Silver is more volatile, which is why in the short term it over-reacts relative to Gold. We now believe that Silver is the better investment going forward because there are big forces with too much to lose if it does not keep a reliable ratio with Gold. You must stomach the higher volatility. We simply believe the "rule" no longer applies to Silver only as a function of its higher volatility. We believe it applies in the long term as an investment now. First let’s look at the phrase's cynical roots in the context of how Bullion Dealers used to (and some still) operate:

The 1990's: Buy Silver if you are Bullish Gold – and don't need your money: The root for this axiom is not in a love for Silver. It is how Bullion Banks herded clients into metals. In the 90's, Silver was a broken market. PM investors hated it. Every day we heard the demoralizing stories while Swiss Bank shoved Calls down our throats hedging their LATAM producer business.

Losers trade Silver:

  • Hunt Bros were robbed. The Comex will cry foul and the Gov't will force liquidation- no argument. they did it again to Buffet in 1997
  • Silver is a waste product of nickel production now- Yup, pour acid on mined nickel and out pops Silver. Leech mining
  • Film is dead– there is no use for Silver anymore.- Yup. I remember looking at potential Silver uses like it replacing chlorine in swimming pools, rationalizing my long call position.. not good

Silver Was a Roach Motel: The result is Silver had a wider bid-offer on a huge contract not suited for retail. And finally, it had non-continuous liquidity, aka markets that flaked from 1 cent wide to 10 cents wide for no apparent reason. This last part killed me.

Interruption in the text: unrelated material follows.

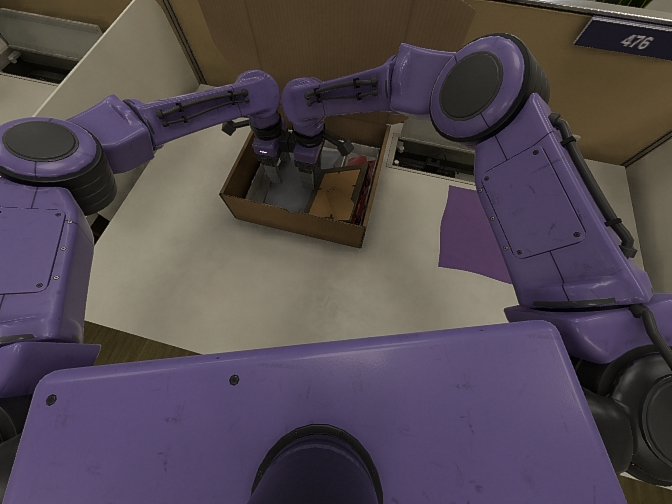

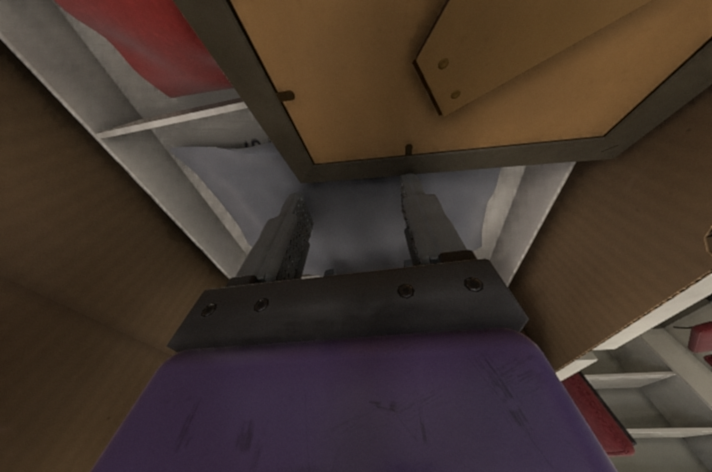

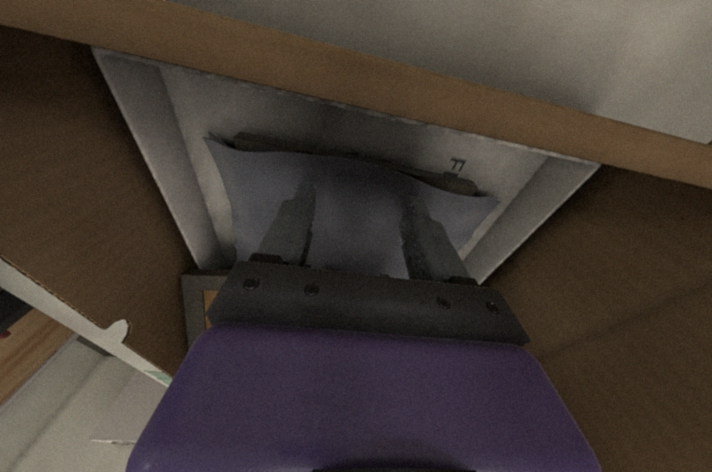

Silver was indeed a roach motel in the 90's. If J. Aron (GS) owned the Gold mkt, Republic and HSBC owned the Silver market. And good luck getting an exit price when you needed one. For energy traders: Ever have to trade Heating Oil without Morgan Stanley or BP involved? Same idea.

But George Soros and PhiBro (based on info and evidence at the time) changed that in 1994. Even though their short squeeze was aborted, it became apparent that Silver shorts were too complacent. Then in 1997 Warren Buffet and PhiBro (Andy Hall) capitalized on the concept. More on that below.

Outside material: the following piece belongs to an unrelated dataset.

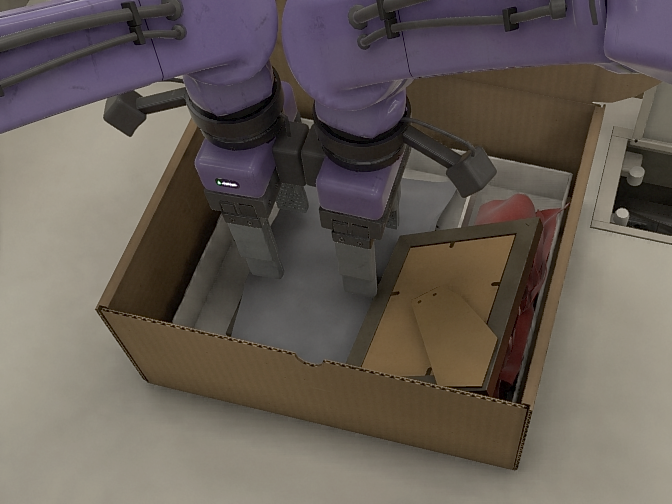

The Mechanics of Silver Manipulation- Short Con

  1. When Gold rallies it did so from origin interest or from Banks releasing recommendations to its "special" clients
  2.  Silver could lag in early stages of any Gold rally, as it did often in the 90's.
  3.  Post a Gold rally, Bullion banks still had precious metals demand on its books, and they were likely short Gold
  4. The Banks would often say, " Silver is the better value here, we like it and are long"
  5. And that was the end of the rally

How Does Buying Silver Kill Gold Rallies? Think of Silver as the cheapest means at the time to get PM exposure. As hedge fund money allocated to Gold, Silver was left behind initially. What follows was witnessed almost monthly. We watched from our option trading pits as the real life events that determined RSI and stochastics played out in front of us. Here is how it used to play out typically:

  1. Big Money Funds Buy Gold
    • Origin Order Flow Buys Weakness: So the Paul Tudor Jones' of the world would get long Gold and some of that flow was handled by the Bullion arms of US Banks
    • Information would leak. Sometimes by the buyer, sometimes by the Bank, usually by both
    • Gold rallied before (Banks buy) during (Tudor buys), and after (see #2 below) the order is filled
  2. Tier 2 Funds Enter
    • Either  Banks would get a call from the tag-along funds or the banks would call them with a "tip"- "pssst, Tudor is buying"
    • The Chesapeakes would buy less than Tudor. And the execution was likely less than perfect- but they beat the vwap!
    • Banks also start to sell some of their own longs to the Tier 2 Players to lock in their flow trading profits
  3. Momo funds enter
    • At this point, momentum signals would go off and trend chasing funds would start to buy strength, enter Trout and others.
    • But during these days Gold priced supply, not demand. Which means there were no trends, just price discovery for readily available supply to hit the market
  4. The Kiss of Death- Buy Silver
    • Now you have all sorts of undercapitalized over-leveraged players looking to get in
    • They can't afford to buy Gold to get proper exposure for their capital
    • The Banks oblige them: "Buy silver, it is undervalued on a relative basis"
    • phone clerks used to snicker and announce to the floor "Trout is buying, game over"
    • And that was the top. For there was no retail to sell to.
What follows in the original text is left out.